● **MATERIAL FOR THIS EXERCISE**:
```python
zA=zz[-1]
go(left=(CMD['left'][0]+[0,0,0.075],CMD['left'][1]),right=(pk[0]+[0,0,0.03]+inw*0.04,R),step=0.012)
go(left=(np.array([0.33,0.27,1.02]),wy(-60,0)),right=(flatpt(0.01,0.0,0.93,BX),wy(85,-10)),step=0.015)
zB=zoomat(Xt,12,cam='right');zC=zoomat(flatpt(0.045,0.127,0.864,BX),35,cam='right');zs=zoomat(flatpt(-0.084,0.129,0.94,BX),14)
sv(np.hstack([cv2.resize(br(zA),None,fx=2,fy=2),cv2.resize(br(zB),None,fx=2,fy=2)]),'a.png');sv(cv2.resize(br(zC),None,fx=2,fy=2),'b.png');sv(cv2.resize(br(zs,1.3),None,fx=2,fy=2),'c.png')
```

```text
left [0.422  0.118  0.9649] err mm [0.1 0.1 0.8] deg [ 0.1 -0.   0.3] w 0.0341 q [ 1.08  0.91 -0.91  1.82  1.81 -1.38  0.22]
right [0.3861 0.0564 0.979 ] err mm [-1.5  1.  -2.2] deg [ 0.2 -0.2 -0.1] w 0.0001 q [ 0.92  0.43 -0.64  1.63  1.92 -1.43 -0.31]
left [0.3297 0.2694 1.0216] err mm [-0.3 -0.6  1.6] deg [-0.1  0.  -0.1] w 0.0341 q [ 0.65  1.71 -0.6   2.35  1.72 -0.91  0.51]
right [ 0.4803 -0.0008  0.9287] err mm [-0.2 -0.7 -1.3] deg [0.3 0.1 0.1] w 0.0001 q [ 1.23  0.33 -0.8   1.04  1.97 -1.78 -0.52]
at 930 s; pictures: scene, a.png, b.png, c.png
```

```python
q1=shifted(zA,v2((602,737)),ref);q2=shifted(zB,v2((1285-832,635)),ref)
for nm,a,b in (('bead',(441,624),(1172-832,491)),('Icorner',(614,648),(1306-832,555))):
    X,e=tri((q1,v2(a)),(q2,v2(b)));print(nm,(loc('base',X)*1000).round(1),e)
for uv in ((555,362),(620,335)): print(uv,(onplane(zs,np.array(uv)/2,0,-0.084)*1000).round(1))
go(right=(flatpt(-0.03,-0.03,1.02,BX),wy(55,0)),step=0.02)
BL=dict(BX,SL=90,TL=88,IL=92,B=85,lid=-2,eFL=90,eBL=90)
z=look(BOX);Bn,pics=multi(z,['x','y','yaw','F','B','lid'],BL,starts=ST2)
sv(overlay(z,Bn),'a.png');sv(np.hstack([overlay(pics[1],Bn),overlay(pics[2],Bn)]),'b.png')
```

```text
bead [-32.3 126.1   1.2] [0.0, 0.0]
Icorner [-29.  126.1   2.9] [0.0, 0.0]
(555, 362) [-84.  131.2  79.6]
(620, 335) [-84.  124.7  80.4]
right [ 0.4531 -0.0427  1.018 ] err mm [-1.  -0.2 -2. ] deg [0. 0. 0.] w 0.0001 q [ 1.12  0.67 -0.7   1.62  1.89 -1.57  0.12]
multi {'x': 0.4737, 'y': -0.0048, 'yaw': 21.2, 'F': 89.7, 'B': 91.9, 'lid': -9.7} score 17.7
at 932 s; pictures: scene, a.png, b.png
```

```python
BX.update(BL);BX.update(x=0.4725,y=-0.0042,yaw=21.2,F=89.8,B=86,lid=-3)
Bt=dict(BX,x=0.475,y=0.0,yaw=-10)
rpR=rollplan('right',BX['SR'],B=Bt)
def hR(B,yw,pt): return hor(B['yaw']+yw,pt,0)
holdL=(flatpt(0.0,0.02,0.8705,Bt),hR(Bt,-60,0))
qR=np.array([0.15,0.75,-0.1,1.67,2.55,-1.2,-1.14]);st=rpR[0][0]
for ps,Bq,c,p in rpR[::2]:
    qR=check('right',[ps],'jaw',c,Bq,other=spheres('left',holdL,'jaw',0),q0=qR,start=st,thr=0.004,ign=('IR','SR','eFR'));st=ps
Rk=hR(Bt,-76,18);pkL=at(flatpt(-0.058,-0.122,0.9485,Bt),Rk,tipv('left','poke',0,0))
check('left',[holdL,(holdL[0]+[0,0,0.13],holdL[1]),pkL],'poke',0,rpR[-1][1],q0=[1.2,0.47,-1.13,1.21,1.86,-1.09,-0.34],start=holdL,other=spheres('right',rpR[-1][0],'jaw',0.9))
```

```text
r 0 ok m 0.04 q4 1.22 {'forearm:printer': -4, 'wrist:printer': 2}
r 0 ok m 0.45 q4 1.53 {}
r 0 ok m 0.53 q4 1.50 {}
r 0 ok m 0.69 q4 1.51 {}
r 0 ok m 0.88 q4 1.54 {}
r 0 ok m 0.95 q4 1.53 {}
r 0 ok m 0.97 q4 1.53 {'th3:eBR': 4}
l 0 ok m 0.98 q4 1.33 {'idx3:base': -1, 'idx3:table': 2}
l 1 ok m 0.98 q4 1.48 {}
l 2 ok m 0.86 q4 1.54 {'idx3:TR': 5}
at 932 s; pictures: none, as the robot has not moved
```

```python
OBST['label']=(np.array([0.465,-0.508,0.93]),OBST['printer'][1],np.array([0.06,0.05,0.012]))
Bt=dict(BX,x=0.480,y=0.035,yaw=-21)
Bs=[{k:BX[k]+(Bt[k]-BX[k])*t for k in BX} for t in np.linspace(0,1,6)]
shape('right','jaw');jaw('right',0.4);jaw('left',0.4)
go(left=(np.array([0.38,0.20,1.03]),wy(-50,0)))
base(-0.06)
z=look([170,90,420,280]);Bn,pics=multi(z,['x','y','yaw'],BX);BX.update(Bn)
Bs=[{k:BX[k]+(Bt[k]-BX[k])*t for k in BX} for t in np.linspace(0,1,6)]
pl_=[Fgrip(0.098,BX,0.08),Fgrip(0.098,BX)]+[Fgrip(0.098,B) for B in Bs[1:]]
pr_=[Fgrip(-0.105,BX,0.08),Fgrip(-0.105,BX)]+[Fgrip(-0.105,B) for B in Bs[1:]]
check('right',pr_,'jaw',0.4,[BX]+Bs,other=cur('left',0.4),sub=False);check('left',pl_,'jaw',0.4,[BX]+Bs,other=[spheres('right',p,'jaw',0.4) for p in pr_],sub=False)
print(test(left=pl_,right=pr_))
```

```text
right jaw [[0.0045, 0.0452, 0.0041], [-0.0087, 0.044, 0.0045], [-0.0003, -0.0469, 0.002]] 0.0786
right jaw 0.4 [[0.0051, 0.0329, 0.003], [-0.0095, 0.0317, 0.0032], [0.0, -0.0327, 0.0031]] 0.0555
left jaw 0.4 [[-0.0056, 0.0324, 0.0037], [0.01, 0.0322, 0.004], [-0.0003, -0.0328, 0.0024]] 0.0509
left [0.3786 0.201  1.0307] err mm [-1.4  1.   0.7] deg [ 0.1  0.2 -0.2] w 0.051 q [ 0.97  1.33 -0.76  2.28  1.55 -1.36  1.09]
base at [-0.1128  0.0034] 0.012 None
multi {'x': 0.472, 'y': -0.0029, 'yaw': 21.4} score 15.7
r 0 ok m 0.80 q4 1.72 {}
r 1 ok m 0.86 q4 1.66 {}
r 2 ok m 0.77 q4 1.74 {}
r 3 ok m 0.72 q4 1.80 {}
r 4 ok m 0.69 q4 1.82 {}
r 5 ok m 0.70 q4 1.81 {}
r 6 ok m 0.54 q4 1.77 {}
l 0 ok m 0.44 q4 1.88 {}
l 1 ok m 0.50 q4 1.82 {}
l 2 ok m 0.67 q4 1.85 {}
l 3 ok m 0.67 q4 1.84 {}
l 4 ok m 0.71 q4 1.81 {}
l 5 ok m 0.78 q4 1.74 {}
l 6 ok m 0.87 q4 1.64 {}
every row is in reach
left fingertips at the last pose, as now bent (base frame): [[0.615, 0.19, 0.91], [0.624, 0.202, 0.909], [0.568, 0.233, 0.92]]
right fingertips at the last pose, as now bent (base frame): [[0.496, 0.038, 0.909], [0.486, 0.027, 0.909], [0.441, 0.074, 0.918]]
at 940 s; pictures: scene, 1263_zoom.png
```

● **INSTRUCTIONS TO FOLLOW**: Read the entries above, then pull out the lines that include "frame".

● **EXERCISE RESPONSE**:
left fingertips at the last pose, as now bent (base frame): [[0.615, 0.19, 0.91], [0.624, 0.202, 0.909], [0.568, 0.233, 0.92]]
right fingertips at the last pose, as now bent (base frame): [[0.496, 0.038, 0.909], [0.486, 0.027, 0.909], [0.441, 0.074, 0.918]]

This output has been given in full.